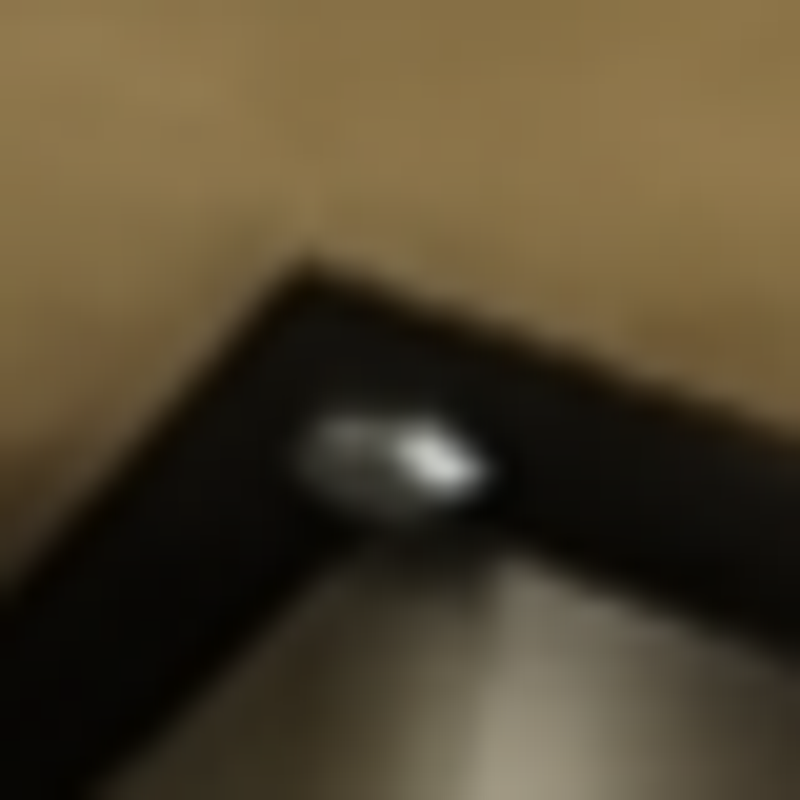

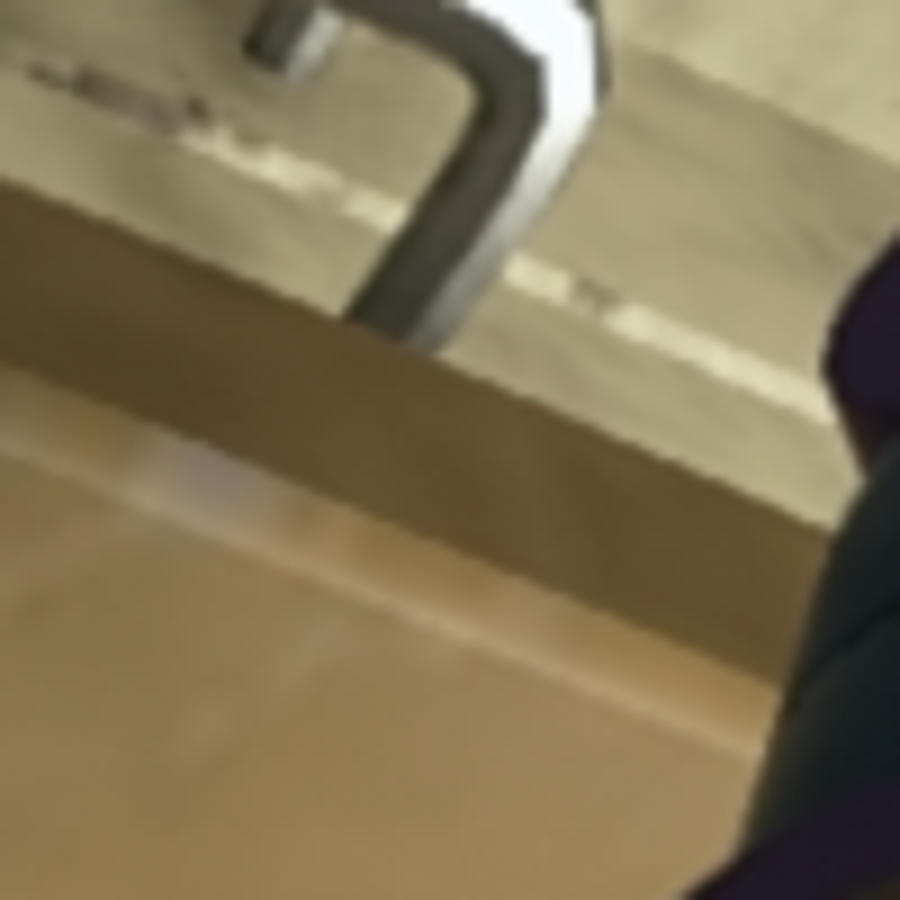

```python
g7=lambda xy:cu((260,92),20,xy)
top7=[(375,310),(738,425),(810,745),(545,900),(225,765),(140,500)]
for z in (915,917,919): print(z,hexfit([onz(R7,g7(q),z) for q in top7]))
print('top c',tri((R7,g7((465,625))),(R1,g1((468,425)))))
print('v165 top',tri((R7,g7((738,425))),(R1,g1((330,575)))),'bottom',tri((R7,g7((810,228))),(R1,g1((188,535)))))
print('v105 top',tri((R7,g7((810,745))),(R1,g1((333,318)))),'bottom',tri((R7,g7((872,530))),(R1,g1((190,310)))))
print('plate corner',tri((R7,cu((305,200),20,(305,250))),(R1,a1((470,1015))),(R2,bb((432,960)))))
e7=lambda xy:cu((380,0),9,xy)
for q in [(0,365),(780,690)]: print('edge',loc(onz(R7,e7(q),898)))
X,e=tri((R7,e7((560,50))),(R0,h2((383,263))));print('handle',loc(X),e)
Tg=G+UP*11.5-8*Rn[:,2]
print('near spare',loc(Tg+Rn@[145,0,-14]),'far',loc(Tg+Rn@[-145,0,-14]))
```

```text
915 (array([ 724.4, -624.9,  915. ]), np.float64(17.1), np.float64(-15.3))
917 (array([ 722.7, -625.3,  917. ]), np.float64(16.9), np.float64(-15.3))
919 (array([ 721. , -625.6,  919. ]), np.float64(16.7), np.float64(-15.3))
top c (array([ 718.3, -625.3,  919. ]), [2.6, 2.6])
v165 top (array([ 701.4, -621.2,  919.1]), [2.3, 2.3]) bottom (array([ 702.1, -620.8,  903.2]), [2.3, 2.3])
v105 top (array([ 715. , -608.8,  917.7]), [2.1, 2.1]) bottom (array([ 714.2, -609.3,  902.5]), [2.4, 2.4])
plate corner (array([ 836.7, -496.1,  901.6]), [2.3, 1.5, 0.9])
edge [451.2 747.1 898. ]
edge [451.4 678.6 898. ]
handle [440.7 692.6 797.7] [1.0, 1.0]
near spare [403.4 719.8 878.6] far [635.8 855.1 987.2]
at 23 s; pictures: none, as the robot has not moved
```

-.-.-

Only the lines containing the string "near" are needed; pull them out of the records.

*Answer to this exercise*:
print('near spare',loc(Tg+Rn@[145,0,-14]),'far',loc(Tg+Rn@[-145,0,-14]))
near spare [403.4 719.8 878.6] far [635.8 855.1 987.2]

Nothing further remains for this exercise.